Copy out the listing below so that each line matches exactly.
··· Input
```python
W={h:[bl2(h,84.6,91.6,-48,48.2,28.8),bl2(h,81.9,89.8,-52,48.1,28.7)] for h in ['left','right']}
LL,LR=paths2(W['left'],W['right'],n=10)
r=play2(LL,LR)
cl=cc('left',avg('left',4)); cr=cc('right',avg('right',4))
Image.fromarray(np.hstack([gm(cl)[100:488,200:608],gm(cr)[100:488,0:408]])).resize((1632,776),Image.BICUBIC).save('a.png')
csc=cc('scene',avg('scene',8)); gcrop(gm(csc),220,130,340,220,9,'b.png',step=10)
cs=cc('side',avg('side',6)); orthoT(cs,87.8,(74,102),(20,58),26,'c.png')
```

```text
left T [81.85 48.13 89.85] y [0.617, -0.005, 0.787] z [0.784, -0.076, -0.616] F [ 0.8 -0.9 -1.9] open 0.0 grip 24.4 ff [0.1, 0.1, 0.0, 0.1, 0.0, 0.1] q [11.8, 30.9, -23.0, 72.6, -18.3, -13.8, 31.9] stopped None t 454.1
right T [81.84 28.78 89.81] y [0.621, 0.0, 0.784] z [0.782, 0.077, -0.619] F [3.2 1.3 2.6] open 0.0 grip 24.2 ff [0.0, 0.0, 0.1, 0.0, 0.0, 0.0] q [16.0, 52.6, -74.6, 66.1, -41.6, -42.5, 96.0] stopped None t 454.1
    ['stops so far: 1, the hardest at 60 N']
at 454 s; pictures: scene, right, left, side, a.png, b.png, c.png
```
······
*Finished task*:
```python
W={h:[bl2(h,84.6,91.6,-48,48.2,28.8),bl2(h,81.9,89.8,-52,48.1,28.7)] for h in ['left','right']}
LL,LR=paths2(W['left'],W['right'],n=10)
r=play2(LL,LR)
cl=cc('left',avg('left',4)); cr=cc('right',avg('right',4))
Image.fromarray(np.hstack([gm(cl)[100:488,200:608],gm(cr)[100:488,0:408]])).resize((1632,776),Image.BICUBIC).save('a.png')
csc=cc('scene',avg('scene',8)); gcrop(gm(csc),220,130,340,220,9,'b.png',step=10)
cs=cc('side',avg('side',6)); orthoT(cs,87.8,(74,102),(20,58),26,'c.png')
```

```text
left T [81.85 48.13 89.85] y [0.617, -0.005, 0.787] z [0.784, -0.076, -0.616] F [ 0.8 -0.9 -1.9] open 0.0 grip 24.4 ff [0.1, 0.1, 0.0, 0.1, 0.0, 0.1] q [11.8, 30.9, -23.0, 72.6, -18.3, -13.8, 31.9] stopped None t 454.1
right T [81.84 28.78 89.81] y [0.621, 0.0, 0.784] z [0.782, 0.077, -0.619] F [3.2 1.3 2.6] open 0.0 grip 24.2 ff [0.0, 0.0, 0.1, 0.0, 0.0, 0.0] q [16.0, 52.6, -74.6, 66.1, -41.6, -42.5, 96.0] stopped None t 454.1
    ['stops so far: 1, the hardest at 60 N']
at 454 s; pictures: scene, right, left, side, a.png, b.png, c.png
```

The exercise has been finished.